I've always figured that was the reason. It's immediately obvious at the call site that a borrow is happening, and that it is a mutable borrow. Otherwise, if you wanted to know, you'd need to inspect each of the function's signatures that the variable is passed to.
(Compare, perhaps, to C++ references, where it isn't apparent at the call site at all that your variable might change.)
When you use `&mut some_point`, (i.e. immutably borrow "some_point"), the compiler requires that "some_point" is not borrowed anywhere else at the same time. In order to enforce that invariant, it needs to know what borrows are mutable and what borrows are immutable.
Perhaps what you're wondering is "why can't the compiler infer when a borrow needs to be mutable instead of having the programmer specify it"? I can't say for certain what the answer to this is, but my guess is that it would be rather expensive.

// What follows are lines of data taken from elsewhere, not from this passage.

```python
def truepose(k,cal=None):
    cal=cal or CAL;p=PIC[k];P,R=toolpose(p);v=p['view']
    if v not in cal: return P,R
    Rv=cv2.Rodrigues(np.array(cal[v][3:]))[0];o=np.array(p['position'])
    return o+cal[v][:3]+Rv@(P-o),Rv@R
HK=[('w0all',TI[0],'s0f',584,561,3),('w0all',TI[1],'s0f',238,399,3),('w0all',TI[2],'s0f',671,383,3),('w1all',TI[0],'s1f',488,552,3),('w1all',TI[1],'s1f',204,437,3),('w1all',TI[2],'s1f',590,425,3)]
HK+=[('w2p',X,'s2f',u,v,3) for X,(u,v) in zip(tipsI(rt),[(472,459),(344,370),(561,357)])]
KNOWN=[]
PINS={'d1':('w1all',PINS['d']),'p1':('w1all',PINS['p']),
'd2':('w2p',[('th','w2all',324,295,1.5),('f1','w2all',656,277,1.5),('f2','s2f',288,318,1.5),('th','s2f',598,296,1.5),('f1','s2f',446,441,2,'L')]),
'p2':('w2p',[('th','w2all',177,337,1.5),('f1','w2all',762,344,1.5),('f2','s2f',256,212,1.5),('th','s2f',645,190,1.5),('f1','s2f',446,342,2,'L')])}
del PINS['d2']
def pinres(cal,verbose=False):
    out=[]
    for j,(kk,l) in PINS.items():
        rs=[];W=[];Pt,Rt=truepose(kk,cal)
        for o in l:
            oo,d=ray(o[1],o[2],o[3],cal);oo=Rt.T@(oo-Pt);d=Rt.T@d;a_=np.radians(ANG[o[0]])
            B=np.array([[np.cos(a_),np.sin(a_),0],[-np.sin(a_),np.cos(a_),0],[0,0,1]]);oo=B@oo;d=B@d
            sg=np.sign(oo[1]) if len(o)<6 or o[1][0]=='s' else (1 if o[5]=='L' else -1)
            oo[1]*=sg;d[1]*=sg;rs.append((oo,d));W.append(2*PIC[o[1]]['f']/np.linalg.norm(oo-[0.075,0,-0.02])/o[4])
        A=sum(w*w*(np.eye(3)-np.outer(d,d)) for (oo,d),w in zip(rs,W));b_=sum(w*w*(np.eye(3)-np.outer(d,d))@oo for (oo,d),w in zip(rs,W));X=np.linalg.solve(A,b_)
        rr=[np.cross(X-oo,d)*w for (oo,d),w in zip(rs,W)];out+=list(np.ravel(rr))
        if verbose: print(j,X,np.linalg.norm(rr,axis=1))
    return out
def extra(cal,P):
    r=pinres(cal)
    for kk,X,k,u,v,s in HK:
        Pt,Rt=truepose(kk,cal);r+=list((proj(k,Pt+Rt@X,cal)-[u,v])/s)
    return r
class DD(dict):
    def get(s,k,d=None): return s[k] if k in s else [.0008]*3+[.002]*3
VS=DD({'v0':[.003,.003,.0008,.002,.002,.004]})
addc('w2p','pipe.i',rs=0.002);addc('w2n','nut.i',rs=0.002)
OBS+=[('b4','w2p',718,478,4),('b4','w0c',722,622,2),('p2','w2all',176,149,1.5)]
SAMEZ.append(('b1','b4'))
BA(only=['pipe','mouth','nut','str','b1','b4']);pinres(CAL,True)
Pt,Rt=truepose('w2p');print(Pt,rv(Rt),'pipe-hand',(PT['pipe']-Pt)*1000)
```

Consider this example (reusing the "add" function from above):
let mut foo = Point { x: 1, y: 2 };
let bar = &foo;
add(&foo, &foo);
...
// Much later
reset(bar);
Under the proposed "mutable reference inference" rules, should this compile? It's not necessarily trivial to determine this (especially if the "..." contains a lot of code), but it should not, since `bar` must a be mutable borrow to be able to pass into `reset`, which means that the borrows of `foo` to pass to `add` shouldn't be allowed. This means that the compiler would have to a rather expensive lookahead to determine whether any borrows are valid (and some people already complain that Rust compiles too slowly!). Forcing users to specify when borrows are mutable makes the compilers job much easier, not to mention the readability benefits that comes from making mutability explicit.
Borrow checking happens quite late in the compilation process. It has to, because it can't know the lifetimes of the borrows until all the functions are resolved (borrows are allowed to leave the scope of the call via requirements imposed by functions, even to the point of being required to be static). If this choice was made for technical reasons, this is not why.
Considering how seriously Rust takes explicitness in general, I strongly suspect this was done purely for readability.
If struct A implements trait S and trait T, and there are two functions
fn foo(x: &S);
fn foo(y: &T);
in scope, then the compiler needs you to disambiguate foo(&a) if a: A. This isn't a whole lot different than disambiguating the same expression if the functions are:
My best interpretation of his question was more along the lines of: why do you have to mark it as `mut` if you aren't going to change it in the function? Suddenly your function only accepts mutable pointers, not just any pointer.
Rust deliberately doesn't do interprocedural analysis, so function signatures are the ultimate source of truth. If you want to call a function that takes a `&mut` then all the rules for taking a `&mut` apply. If the function that takes a `&mut` doesn't need a `&mut`, however, then that's probably just bad API design, and is something to be avoided (I've never seen any such thing in the wild; the guideline in API design is to make your function signatures as unrestrictive as you can, and `&mut` is as restrictive as it gets).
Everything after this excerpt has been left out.